The competitive landscape, especially with Broadcom’s (AVGO) aggressive pricing strategies post-acquisition, adds further pressure here.
Given this balanced background, let’s now discuss its fundamentals.
Revenue Growth Rates Will Improve
There’s good news and bad news when it comes to Nutanix’s growth rates. The bad news is that Nutanix’s guidance pulled in its revenue growth rates for fiscal Q4 2024. Naturally, investors didn’t view this positively and the stock took a breather as investors sought to take profits now.
However, I believe that we should take its fiscal Q4 2024 guided revenue growth rates into context. After all, fiscal Q4 of last year was always going to be a very challenging comparison quarter.
What’s more, as we move into the next fiscal year, starting next month, its comparisons ease up, which will allow Nutanix to continue delivering mid-10s% revenue growth rates.
With this framework in mind, let’s now discuss its valuation.
NTNX Stock Valuation — 31x Next Year’s Non-GAAP Operating Profits
Nutanix holds a slight net cash position. More specifically, Nutanix holds approximately $200 million of net cash, once its marketable securities are factored in. This leaves Nutanix in a stable position.
What’s more, presently, Nutanix guides for about 15% non-GAAP operating margins. But we must keep in mind that from fiscal 2022 into fiscal 2023, Nutanix’s non-GAAP operating margins went from negative 5.5% to 8.6%, a dramatic improvement in profitability of 14.1 percentage points.
Then, from fiscal 2023 into fiscal 2024, its non-GAAP operating profits are expected to increase by a further 10 percentage points.
Consequently, how much more improvement in profitability can we truly expect to see in fiscal 2025? Perhaps Nutanix’s non-GAAP operating margins expand by a further 300 to 400 basis points?
Let’s make the case that Nutanix delivers around 19% non-GAAP operating margins next fiscal year.
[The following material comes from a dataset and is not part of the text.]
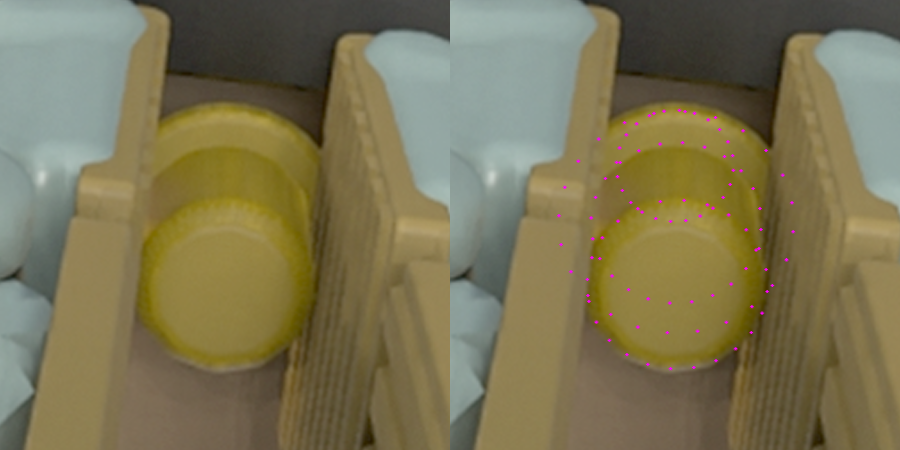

This would put Nutanix on a path to deliver $480 million in fiscal 2025. That’s a 45% increase from the $330 million expected this year.
Hence, investors are asked to pay around 31x next year’s non-GAAP operating profits. A reasonable figure, considering its multi-billion dollar revenue line, that’s growing at mid-teens growth rates.
The Bottom Line
In conclusion, Nutanix, Inc. presents an appealing investment opportunity with its stable growth trajectory and strategic positioning in cloud computing solutions.
Given NTNX’s recent pull, its valuation of 31x next year’s non-GAAP operating profits is attractive.
This figure reflects a reasonable pricing given Nutanix’s robust revenue base and anticipated margin improvements, signaling the potential for an increase in shareholder value.
In summary, Nutanix’s trajectory toward profitability and its 31x valuation for next year’s earnings make it an appealing choice for investors looking to “compute” their returns wisely.